Ariadne Abandoned by Theseus
Ariadne – The Holy One; The Pure One
Ariadne is most famous as the Minotaur’s sister. She fell in love with Theseus and betrayed her brother, family, and kingdom by helping Theseus enter the labyrinth, kill the Minotaur, and escape. Ariadne holds the end of the spool of thread that rescues Theseus from the labyrinth. He rewards her by abandoning her on the deserted isle of Naxos, where Dionysus finds and marries her and they live happily after.
The tale of Ariadne, Theseus, Dionysus, and the Minotaur is the subject of operas, comics, and philosophy books. An illustrated retelling is found in Doris Orgel’s Ariadne, Awake! (Viking, 1994).

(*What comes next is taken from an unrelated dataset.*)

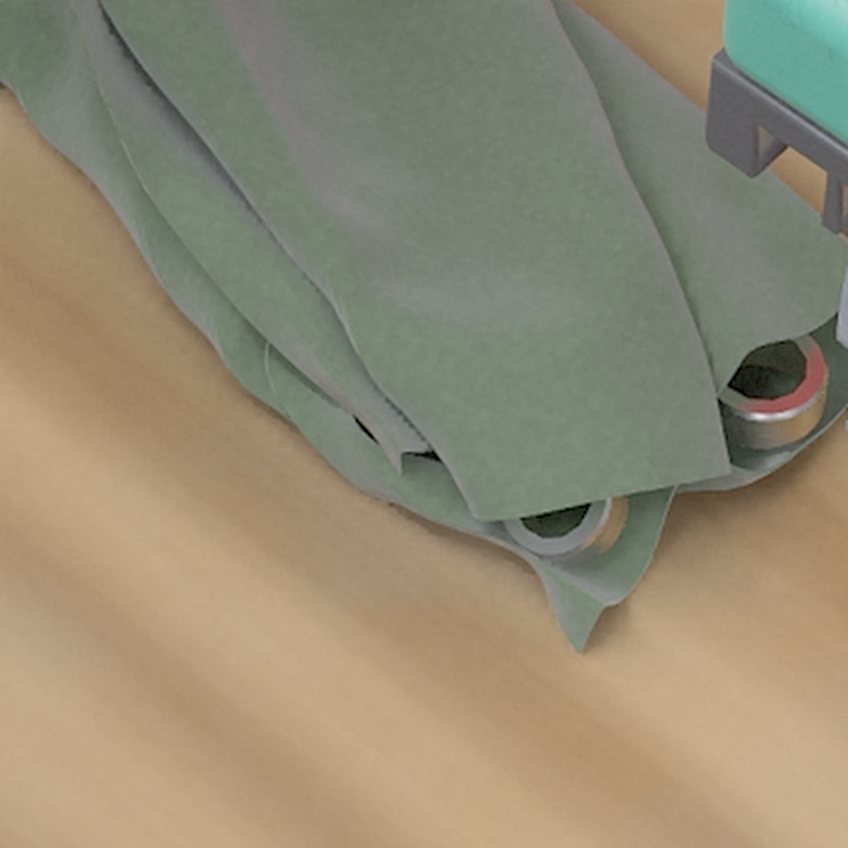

Beneath the classical myth lies a goddess. Ariadne is a pre-Greek goddess of Minoan Crete, possibly a snake and/or spider goddess. Perhaps after the fall of Minoan civilization, she decided to leave home and see the world. That’s what she does with Dionysus: their marriage is described as fruitful and joyful. They travel together, teaching the art of making wine. In some versions, Ariadne is immortal and they’re travelling still. The Ariadne of Minotaur fame may be this goddess, her avatar, or her high priestess.

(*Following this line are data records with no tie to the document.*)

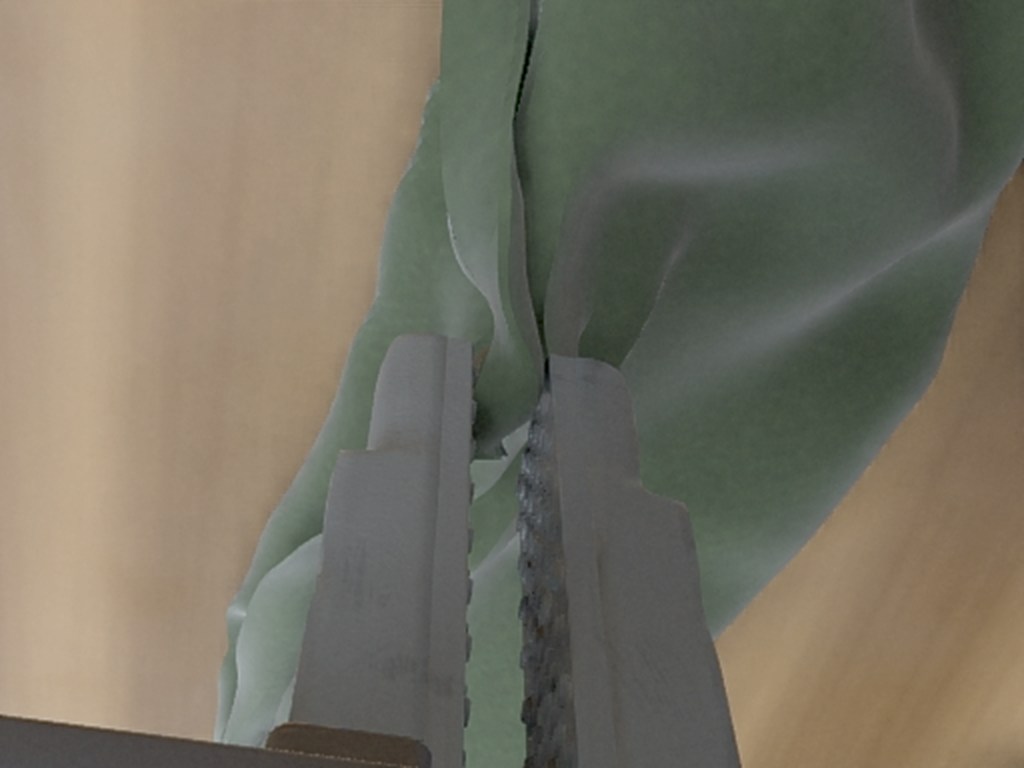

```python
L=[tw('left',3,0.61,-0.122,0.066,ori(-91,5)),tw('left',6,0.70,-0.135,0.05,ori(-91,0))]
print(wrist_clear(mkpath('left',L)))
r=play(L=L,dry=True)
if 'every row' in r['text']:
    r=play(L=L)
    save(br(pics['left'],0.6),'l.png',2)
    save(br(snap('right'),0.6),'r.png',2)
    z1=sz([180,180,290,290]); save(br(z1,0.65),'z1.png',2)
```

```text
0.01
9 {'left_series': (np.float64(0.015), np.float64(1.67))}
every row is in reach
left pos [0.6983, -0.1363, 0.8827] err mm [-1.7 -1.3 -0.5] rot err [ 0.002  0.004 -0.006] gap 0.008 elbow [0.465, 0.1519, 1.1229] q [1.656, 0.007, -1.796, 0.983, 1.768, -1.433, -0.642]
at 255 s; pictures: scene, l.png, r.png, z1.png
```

In other myths, she eventually dies, either of old age or in childbirth. Dionysus commemorates her by placing her crown in the sky. Alternatively, when he retrieves his mother from Hades, Dionysus simultaneously resurrects Ariadne.
Ariadne is invoked for assistance with true love, marriage, and childbirth. She is considered an ameliorating influence on Dionysus and may be petitioned for relief of alcoholism.
Ariadne, happily in company with Dionysus, was a favourite subject of ancient Greek vase painters. Victorian painters preferred to pose her alone. She is often portrayed as a sleeping goddess. Artist John William Waterhouse (1849–1917) envisioned Ariadne dressed in deep saffron hues, sleeping in the company of leopards and poppies.
Ariadne is venerated alongside her husband, mother-in-law, satyrs, and any of the spirits in Dionysus’ entourage. In addition, she was also traditionally venerated together with Aphrodite in Cyprus.
Ivy, which twines like snakes; potentially a mild intoxicant; symbolic of eternity
Crane. (Ariadne was venerated with crane dances.)
She is associated with both the lab-yrs and the labyrinth.
The Corona Borealis (Northern Crown) is her crown.